Coats, who as intelligence chief has at times been publicly at odds with the president, released a statement calling speculation that he or his deputy had written the op-ed article “patently false”.

We did not. From the beginning of our tenure, we have insisted that the entire IC (intelligence community) remain focused on our mission to provide the president and policymakers with the best intelligence possible.

Meanwhile Trump’s United Nations envoy Nikki Haley was asked on her way to a meeting of the Security Council if she was the anonymous correspondent and responded, simply: “No.”

James Dao, who runs the Times op-ed page, told CNN he received the article through an intermediary several days ago, calling the timing of piece’s publication and the Woodward book “a coincidence”.

The author’s identity is known to the opinion page editors of the Times, the newspaper said. Vanity Fair reported that the Times’ reporters, its Washington bureau included, were not aware that the piece was going to be published. 

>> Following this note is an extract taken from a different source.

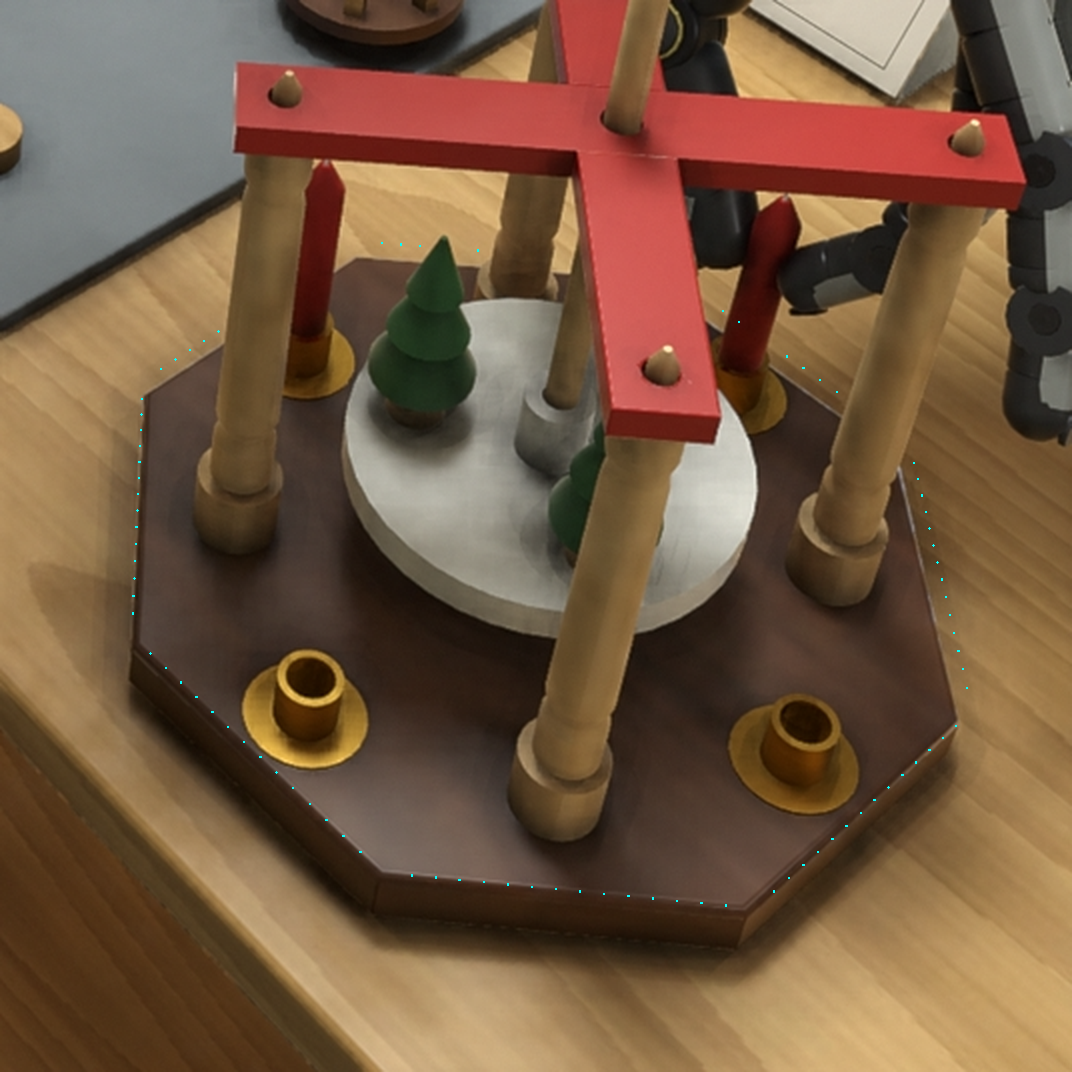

“Indeed, Times reporters who cover the White House now find themselves in the rather unorthodox and surely awkward position of trying to discern the identity of a source whose anonymity is being protected by another department of their own organisation,” the article said.

On its podcast “The Daily,” Dao said he was approached by someone he trusted about publishing the article. He told CNN he had spoken directly with its author, but did not elaborate.

25th Amendment

In one eye-opening passage, the author said there was talk among members of the cabinet to invoke the 25th Amendment of the US Constitution, which provides for the removal of the president if he is “unable to discharge the powers and duties of his office”.

In the end, they decided not to set off a constitutional crisis, and instead “vowed to do what we can to preserve our democratic institutions while thwarting Mr Trump’s more misguided impulses until he is out of office,” the person wrote.

Trump responded with fury, calling it a “gutless editorial.”

“Does the so-called ‘Senior Administration Official’ really exist, or is it just the Failing New York Times with another phony source?” Trump tweeted.

If the GUTLESS anonymous person does indeed exist, the Times must, for National Security purposes, turn him/her over to government at once!

The Times acknowledged the “rare step” of publishing an anonymous editorial but said the official’s job would be jeopardised if they were identified.

“We believe publishing this essay anonymously is the only way to deliver an important perspective to our readers,” the paper said.

The official’s piece described a “two-track” presidency in which Trump says one thing and his staff consciously does another, citing the president’s alleged preference “for autocrats and dictators”.

“The root of the problem is the president’s amorality,” the official said.

Staff actively worked to insulate themselves from Trump’s “impetuous, adversarial, petty and ineffective” leadership style, the writer said.